Book Review: The Mothers

The Mothers
It’s only been out since last October, but there has already been a ton of hype about this book. For good reason – The Mothers by Brit Bennett is every bit as dazzling as you’ve been hearing. She has already won some prestigious awards, and I hope she wins a whole bunch more. Everything, actually. I want her to win everything and then write a million more books. This book left me in a fugue state for a few days after I finished it; I had a hard time moving on to a new story because these characters are so deeply entrenched in my heart.
I’ve noticed that a lot of reviews avoid mentioning the central event of this book: a main character, a teenage girl mourning her mother, has an abortion in the first chapter. If you hear anyone tell you that this book is pro- or anti- anything, please run away from them, ignore their opinion, and read this book anyway. Because The Mothers is not interested in taking a stand on a hot button issue. Brit Bennett is too deft a writer to bore us with a lecture; this book is about people, how they got into a sad situation, and what happened to all of them after they got out of it. As with all great writing, it’s not what this book is about, it’s how it’s about what it’s about. She moves gracefully from character to character, letting us watch them as they collide and hurt and heal each other.
I fell in love with every single character, even when they acted thoughtless or unkindly. My favorite touch is the way Bennett begins each chapter from the point of view of the elder women of an African American church in Oceanside, California, who comment on the unfolding action like a Greek chorus:

We would’ve told her that all together, we got centuries on her. If we laid all our lives toes to heel, we were born before the Depression, the Civil War, even America itself. In all that living, we have known men. Oh girl, we have known littlebit love. That littlebit of honey left in an empty jar that traps the sweetness in your mouth long enough to mask your hunger. We have run tongues over teeth to savor that last littlebit as long as we could, and in all our living, nothing has starved us more.

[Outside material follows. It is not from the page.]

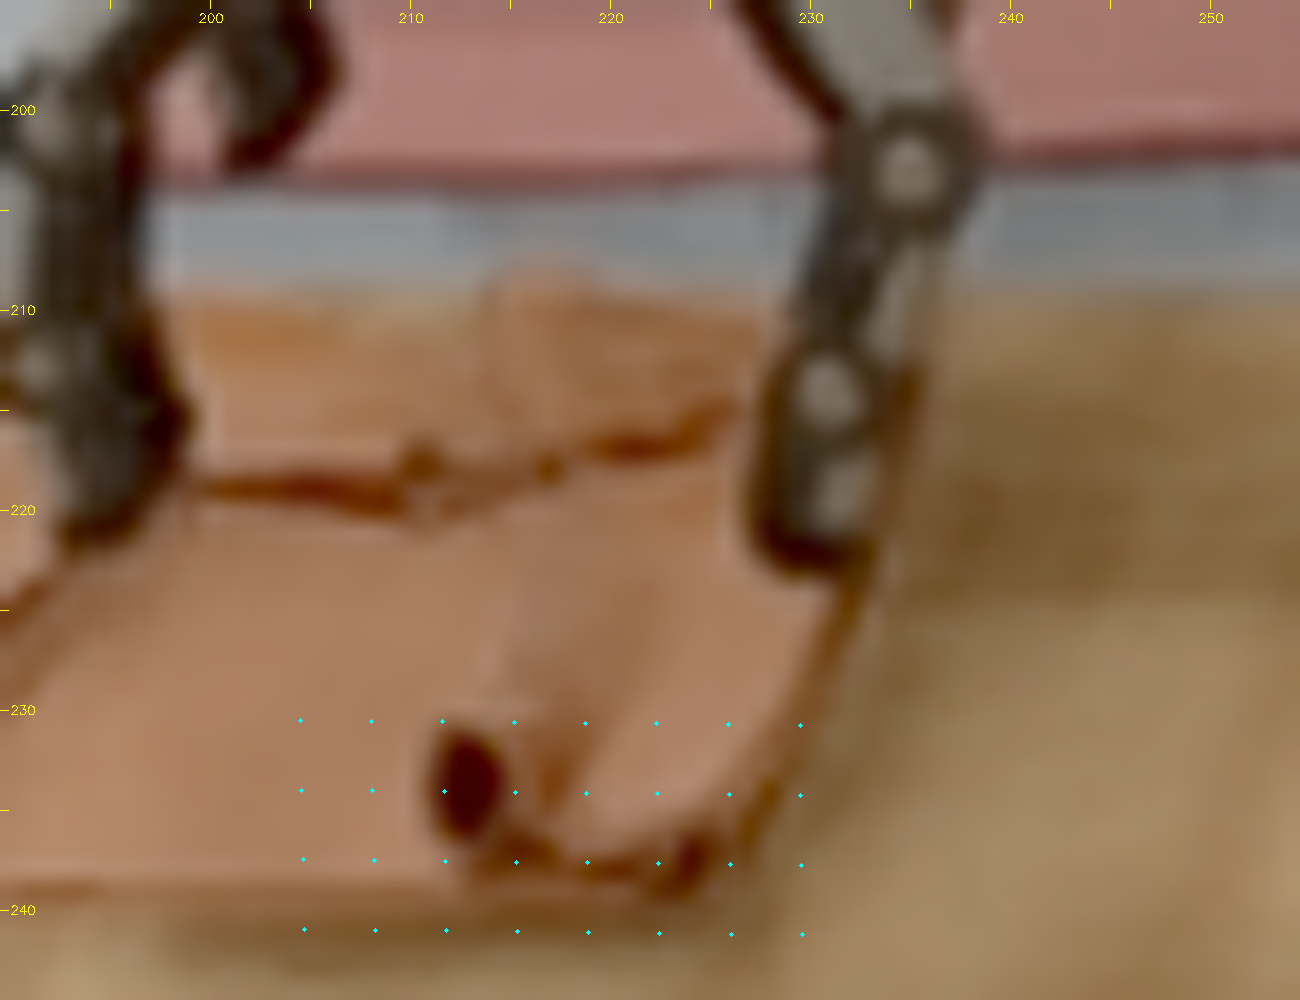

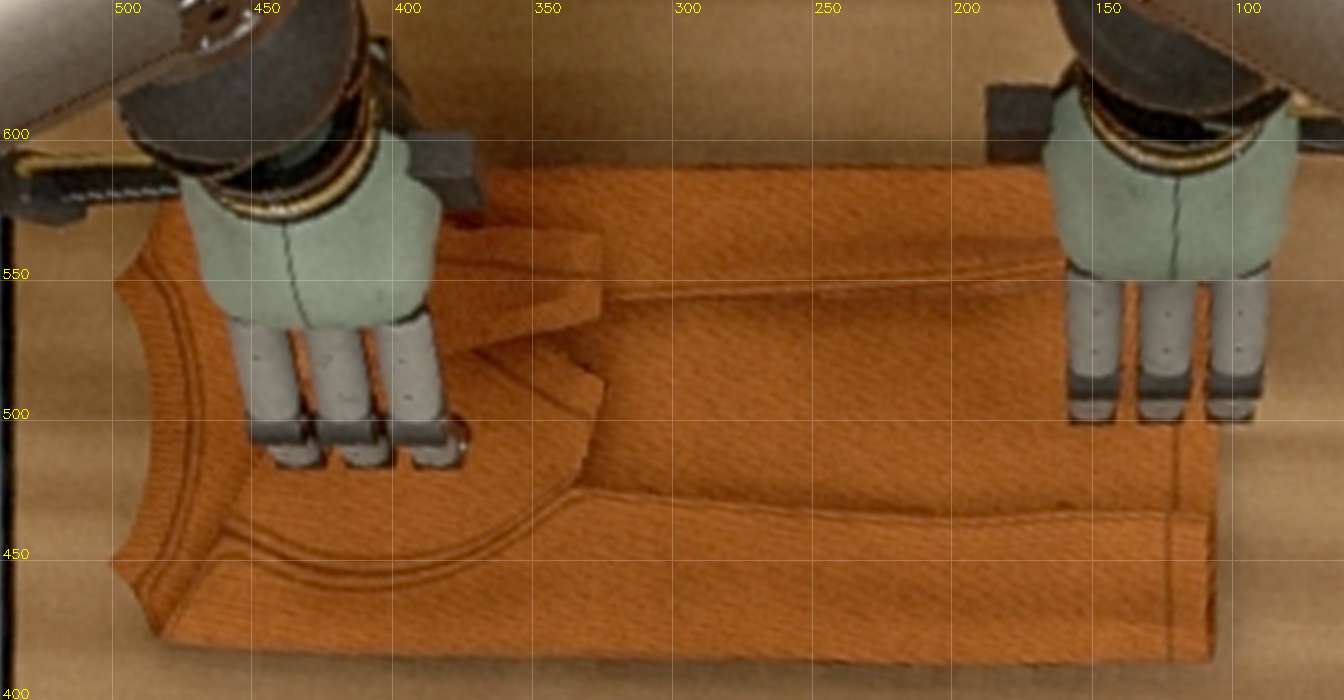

My god, that paragraph – that littlebit trapped sweetness. I had to stop reading to catch my breath and let those words roll around in my head for a while. The rhythms of this book remindsme a lot of early Toni Morrison. And Brit Bennett is SO young. If this is what her debut novel looks like, I can’t even imagine how great her later work is going to be.
The characters grow more complex as the book progresses; as they grow older they also become more difficult and more interesting. I won’t spoil anything, but I will say she nailed the conclusion. It’s the perfect combination of bitter and sweet, ending exactly the way it was always supposed to end, even if it wasn’t necessarily perfectly happy.
Have you read The Mothers yet? What did you think?